Dois críticos compartilham as experiências vividas em um espetáculo teatral. Agora eles aguardam a participação dos leitores para contarem o epílogo.



Críticos: Ethel Braga
e Pedro Igor

Editora:
Adriana Costa





CENA 1
Marcenaria Espaço de Criação Cênica, São Lucas, Belo Horizonte. Domingo; 7 e meia da noite. O espaço é mal sinalizado, uma rua escura, calçada mal-feita. Algumas pessoas estão esperando do lado de fora. Uma moça na porta recebe os ingressos.
    - Que lugar estranho.
    - É porque não é um lugar para receber público. Eu costumava dançar aqui.

Ouvem-se os atores nos seus últimos aquecimentos (o que não é muito agradável, a não ser que seja proposital). As portas se abrem. Corredor. No local onde a peça é encenada (espécie de palco), as atrizes já se encontram em seus lugares. Ao fundo, a trilha sonora do filme O Fabuloso Destino de Amelie Poulain. A luz permanece baixa até que a vinheta de apresentação do espetáculo acabe. Luz em cena.
    - Nossa, que cenário lindo!

Começa o espetáculo. No palco, cinco meninas tentam encontrar a menina Alice através delas mesmas. Cada personagem traz para o enredo partes de uma protagonista efêmera, que, ao mesmo tempo em que é única, pode ser todas. A vida familiar da menina Alice, a opressão de sua mãe, o início do contato com Lewis Carroll, através de cartas.
    - Viu as fitas amarradas nos braços delas? São as cartas!

Cenas curtas, enredo não-linear, intervenções sonoras, movimentos corporais rápidos e repetitivos. A menina Alice brinca, sente medo, se questiona. Em xeque, não está só Alice, mas todos os corpos em cena. Corpos esses, que, em alguns momentos, deixam a desejar. Das cinco meninas, apenas três se destacam como Alices; as duas outras atuações não convencem. São algumas vezes exageradas, outras desajeitadas. O cenário, belo, mas pesado e tortuoso, contribui para construir ora uma Alice, ora outra. E de tão bonito, é fácil se perder ou se distrair por ele.

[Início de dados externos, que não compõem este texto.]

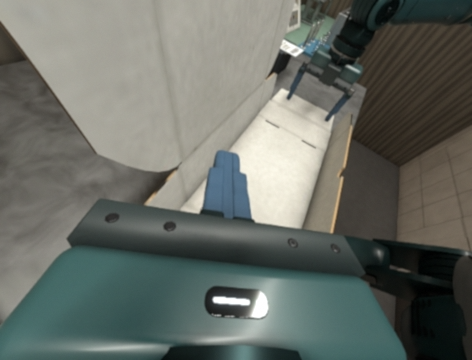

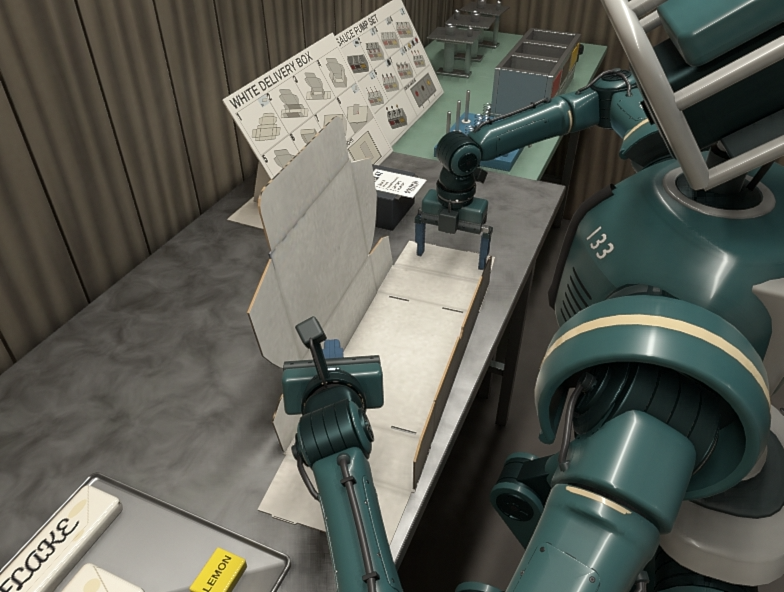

A menina cresce. Mergulhamos na sua adolescência, a descoberta do seu corpo, o amadurecimento. Os vestidos se modificam conforme Alice se transforma, se define mulher. A forma como os panos se retorcem e re-constroem o figurino é muito bem feita. A trilha sonora, com uma grande variedade de instrumentos e sonoridades, compõe, mas incomoda: as transições são rápidas demais, brutas demais. É quase como se levássemos sustos quando a música começa e termina.

Em meio a tantos questionamentos, constroem-se as mil possibilidades de ser Alice. As mil Alices que existem dentro de uma possibilidade: o teatro.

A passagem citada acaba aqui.